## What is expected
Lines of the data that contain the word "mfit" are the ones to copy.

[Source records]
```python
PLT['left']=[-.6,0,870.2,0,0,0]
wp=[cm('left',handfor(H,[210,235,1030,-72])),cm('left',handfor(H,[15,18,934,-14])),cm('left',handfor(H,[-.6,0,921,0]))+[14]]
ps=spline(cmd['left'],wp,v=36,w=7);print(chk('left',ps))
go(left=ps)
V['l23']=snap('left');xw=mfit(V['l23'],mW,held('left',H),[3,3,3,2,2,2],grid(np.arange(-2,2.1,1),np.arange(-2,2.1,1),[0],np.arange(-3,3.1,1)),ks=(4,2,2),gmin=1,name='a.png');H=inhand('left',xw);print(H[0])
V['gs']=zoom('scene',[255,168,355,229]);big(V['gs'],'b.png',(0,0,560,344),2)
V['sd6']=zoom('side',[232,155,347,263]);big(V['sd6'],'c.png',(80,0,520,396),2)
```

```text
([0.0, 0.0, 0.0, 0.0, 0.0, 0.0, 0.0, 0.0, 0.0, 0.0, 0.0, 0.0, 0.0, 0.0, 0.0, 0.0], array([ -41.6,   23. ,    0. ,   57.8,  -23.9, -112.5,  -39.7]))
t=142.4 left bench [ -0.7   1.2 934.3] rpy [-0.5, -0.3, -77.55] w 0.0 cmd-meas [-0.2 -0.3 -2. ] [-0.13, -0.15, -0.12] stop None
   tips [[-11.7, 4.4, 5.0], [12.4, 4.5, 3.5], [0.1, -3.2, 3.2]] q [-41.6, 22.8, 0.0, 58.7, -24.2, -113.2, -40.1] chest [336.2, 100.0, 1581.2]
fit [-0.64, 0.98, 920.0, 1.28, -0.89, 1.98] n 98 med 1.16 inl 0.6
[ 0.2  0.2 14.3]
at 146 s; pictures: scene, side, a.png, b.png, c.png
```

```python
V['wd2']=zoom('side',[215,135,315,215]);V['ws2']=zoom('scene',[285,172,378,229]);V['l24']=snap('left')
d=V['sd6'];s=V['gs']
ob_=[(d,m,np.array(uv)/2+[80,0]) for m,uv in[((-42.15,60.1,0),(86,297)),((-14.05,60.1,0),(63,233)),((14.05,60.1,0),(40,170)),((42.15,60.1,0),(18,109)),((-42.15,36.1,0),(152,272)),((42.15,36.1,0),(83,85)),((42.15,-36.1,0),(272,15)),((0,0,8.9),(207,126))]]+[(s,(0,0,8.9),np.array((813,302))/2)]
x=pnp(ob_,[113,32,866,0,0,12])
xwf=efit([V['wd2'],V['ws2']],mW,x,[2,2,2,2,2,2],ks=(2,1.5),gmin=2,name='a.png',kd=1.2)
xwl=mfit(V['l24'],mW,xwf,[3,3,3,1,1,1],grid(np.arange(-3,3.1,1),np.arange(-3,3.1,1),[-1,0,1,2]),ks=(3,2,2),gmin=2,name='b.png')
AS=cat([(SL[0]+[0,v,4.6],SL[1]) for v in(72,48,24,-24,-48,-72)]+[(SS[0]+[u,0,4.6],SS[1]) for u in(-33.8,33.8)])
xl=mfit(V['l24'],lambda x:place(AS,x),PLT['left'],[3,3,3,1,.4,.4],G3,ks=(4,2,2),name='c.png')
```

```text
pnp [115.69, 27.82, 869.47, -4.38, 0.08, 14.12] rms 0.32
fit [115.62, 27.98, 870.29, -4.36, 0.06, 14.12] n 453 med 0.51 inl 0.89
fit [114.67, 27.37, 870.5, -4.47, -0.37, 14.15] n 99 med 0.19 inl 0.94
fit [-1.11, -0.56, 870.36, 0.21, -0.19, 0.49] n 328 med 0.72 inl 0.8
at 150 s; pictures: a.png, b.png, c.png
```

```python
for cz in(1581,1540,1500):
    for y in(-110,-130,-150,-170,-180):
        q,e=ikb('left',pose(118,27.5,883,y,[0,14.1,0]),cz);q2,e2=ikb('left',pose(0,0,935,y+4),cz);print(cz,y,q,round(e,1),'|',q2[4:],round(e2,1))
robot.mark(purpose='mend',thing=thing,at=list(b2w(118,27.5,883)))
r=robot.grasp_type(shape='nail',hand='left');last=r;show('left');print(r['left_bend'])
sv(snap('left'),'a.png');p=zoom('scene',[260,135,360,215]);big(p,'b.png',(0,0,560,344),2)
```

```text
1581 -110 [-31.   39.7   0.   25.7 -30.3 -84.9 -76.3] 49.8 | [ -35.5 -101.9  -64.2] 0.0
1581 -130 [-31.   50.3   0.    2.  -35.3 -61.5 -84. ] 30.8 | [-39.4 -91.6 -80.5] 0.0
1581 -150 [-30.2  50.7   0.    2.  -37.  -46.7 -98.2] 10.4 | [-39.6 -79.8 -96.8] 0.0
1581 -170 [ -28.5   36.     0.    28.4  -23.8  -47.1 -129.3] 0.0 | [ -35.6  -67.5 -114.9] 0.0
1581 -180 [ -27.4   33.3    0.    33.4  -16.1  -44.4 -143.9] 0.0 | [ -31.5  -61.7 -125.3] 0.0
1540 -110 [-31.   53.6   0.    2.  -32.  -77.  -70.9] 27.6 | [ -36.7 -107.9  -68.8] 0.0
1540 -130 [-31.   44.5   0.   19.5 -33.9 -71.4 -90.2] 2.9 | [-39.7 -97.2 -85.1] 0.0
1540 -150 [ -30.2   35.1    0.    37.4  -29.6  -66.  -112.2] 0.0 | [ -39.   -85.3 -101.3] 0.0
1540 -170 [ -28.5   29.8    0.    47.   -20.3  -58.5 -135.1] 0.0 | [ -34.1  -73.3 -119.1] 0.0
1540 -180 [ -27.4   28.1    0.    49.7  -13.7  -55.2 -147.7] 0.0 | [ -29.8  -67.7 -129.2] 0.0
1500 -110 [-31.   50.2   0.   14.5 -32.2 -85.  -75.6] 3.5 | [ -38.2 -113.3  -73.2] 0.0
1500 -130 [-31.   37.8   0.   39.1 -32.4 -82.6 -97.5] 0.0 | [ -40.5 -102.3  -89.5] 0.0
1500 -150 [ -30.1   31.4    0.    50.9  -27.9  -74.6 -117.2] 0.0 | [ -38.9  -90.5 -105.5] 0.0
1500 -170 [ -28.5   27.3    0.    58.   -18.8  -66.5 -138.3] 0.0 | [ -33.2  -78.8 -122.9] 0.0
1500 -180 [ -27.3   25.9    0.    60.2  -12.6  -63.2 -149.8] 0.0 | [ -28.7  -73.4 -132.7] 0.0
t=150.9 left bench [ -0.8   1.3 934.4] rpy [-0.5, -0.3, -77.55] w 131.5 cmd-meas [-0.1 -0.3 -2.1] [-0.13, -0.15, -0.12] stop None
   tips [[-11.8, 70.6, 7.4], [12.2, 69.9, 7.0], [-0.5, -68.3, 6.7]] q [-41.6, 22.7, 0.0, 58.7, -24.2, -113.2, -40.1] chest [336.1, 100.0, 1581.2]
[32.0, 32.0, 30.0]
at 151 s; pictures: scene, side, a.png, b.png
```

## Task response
V['l23']=snap('left');xw=mfit(V['l23'],mW,held('left',H),[3,3,3,2,2,2],grid(np.arange(-2,2.1,1),np.arange(-2,2.1,1),[0],np.arange(-3,3.1,1)),ks=(4,2,2),gmin=1,name='a.png');H=inhand('left',xw);print(H[0])
xwl=mfit(V['l24'],mW,xwf,[3,3,3,1,1,1],grid(np.arange(-3,3.1,1),np.arange(-3,3.1,1),[-1,0,1,2]),ks=(3,2,2),gmin=2,name='b.png')
xl=mfit(V['l24'],lambda x:place(AS,x),PLT['left'],[3,3,3,1,.4,.4],G3,ks=(4,2,2),name='c.png')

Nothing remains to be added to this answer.